If we look at your specific example, you're actually on the right track, where you inject a Mailer object. There's a great possibility a new Mailer will once come and will be better than the current one (but will have methods with the same names and taking the same arguments). As said before, you will now have to simply new a different class and inject that one instead.

You are then calling the addAddress method with 2 arguments, the address and name of the sender, but even if the addAddress took a data object like UserEmail, it would still be ok to new the UserEmail class directly in the send_orderconfirmation, because the UserEmail would very likely to be a simple messenger, groupping related data together so a method requires fewer arguments.

Injecting everything really is a non-sense and there are in fact cases when it's not only allowed but actually better to create an object directly in place. If someone is against that, you should ask them why and if they cannot provide a meaningul explanation, they're probably overengineering the application by throwing design patterns here and there just because they look cool.

Sadly, in programming there are too many edge cases which are impossible to describe in a book any shorter than a few thousand pages, and even then you would probably not cover them all.
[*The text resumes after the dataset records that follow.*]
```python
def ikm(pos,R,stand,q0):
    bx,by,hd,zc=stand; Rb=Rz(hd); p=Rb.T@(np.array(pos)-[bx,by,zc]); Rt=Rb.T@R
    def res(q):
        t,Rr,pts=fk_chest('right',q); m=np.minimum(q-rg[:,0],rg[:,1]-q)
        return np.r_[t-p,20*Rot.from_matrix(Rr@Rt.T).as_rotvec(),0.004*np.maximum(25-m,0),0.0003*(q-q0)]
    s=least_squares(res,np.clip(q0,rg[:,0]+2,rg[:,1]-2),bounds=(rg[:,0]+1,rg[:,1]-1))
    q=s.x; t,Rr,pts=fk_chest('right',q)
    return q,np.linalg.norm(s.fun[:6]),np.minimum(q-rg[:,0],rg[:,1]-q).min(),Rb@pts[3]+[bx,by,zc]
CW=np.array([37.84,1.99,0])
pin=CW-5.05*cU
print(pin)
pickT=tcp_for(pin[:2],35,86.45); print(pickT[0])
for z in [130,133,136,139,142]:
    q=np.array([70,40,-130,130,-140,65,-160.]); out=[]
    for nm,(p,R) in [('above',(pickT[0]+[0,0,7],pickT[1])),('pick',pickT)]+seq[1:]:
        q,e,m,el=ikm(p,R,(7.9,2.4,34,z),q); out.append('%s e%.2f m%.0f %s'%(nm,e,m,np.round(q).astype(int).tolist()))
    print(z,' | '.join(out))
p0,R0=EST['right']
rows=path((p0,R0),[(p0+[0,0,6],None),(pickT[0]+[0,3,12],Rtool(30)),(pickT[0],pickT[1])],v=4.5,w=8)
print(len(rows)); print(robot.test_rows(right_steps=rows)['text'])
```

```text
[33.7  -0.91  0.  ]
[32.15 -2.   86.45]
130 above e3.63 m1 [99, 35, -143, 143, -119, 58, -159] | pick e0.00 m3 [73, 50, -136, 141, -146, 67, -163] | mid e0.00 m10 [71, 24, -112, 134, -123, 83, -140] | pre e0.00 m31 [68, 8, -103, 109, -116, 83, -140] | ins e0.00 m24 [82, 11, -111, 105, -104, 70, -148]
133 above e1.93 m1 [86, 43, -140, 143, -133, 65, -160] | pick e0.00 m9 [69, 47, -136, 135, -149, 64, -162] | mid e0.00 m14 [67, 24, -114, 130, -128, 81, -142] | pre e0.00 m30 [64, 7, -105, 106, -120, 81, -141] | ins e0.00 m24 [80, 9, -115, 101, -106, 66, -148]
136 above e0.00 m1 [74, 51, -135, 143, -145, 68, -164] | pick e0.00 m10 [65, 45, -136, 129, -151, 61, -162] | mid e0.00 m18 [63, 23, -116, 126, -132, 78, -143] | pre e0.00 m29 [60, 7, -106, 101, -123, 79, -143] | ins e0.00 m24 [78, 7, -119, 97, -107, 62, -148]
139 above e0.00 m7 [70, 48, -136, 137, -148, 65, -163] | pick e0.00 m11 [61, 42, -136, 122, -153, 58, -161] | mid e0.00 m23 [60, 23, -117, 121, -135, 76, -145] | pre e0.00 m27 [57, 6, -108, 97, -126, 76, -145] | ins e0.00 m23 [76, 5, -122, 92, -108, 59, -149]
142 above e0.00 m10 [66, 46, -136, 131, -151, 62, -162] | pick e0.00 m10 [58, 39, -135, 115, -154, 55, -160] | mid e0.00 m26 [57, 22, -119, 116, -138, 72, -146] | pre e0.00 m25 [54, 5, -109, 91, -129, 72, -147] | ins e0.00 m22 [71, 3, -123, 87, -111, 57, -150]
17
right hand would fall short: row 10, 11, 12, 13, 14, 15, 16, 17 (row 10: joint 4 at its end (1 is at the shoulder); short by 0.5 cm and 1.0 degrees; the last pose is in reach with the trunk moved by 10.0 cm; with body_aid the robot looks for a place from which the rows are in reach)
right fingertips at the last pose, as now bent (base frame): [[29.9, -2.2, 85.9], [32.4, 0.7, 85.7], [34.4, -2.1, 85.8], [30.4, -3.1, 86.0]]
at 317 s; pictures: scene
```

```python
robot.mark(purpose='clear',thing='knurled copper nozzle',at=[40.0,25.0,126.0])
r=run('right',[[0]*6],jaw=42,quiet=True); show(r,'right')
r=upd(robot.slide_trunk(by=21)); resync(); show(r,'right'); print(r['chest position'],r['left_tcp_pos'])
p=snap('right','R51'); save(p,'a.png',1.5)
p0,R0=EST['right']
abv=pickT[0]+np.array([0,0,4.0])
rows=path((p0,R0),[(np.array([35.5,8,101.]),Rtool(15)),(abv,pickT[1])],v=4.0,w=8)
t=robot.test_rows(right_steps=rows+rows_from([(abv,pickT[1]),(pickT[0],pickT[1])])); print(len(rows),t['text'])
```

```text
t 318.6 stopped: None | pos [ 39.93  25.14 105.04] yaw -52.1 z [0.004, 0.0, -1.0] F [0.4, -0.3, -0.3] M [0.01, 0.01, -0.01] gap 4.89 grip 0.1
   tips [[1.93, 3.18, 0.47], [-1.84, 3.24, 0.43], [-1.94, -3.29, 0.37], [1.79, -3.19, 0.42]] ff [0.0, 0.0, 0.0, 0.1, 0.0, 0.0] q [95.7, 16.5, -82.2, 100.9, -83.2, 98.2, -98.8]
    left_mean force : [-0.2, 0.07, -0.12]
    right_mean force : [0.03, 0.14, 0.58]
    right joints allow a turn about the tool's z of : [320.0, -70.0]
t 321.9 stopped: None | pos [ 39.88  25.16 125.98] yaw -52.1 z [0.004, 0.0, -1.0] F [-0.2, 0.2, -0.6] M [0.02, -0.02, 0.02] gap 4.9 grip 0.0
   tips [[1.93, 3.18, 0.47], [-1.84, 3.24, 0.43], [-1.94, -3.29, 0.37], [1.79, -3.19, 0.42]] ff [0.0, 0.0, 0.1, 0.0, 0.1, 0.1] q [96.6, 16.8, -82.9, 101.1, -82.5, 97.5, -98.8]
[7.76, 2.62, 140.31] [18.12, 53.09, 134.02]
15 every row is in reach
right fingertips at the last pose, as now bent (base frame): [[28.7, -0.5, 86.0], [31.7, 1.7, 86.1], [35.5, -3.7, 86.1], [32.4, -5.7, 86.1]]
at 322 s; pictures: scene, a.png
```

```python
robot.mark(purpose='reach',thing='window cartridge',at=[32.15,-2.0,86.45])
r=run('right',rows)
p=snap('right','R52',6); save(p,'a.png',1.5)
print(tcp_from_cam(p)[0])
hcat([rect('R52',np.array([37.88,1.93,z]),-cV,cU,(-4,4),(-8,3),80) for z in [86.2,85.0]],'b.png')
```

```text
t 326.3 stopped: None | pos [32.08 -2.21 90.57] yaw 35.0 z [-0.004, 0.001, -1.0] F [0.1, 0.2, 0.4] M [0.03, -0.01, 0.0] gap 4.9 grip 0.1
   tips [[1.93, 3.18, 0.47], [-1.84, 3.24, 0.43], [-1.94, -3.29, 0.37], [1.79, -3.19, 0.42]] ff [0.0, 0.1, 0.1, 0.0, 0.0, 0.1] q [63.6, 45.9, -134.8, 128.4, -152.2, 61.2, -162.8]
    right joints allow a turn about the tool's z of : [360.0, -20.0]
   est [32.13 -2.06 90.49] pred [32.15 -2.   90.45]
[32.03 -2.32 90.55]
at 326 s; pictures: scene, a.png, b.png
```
On top of that, thing you are actually trying to figure out is an architectural problem and solution to these rarely come from reading a few online tutorials (which is something you can do when you want to learn a new language) but rather from aged experience.

Not only for this specific case but for software development in general, you will most likely need to gain experience and realize what does and what does not work (either for you or your environment). Perhaps someone has already created a workaround how to skip the few years of programming and designing application to learn it, I myself have started programming little over 15 years ago and had to learn it the hard way, by gaining experience.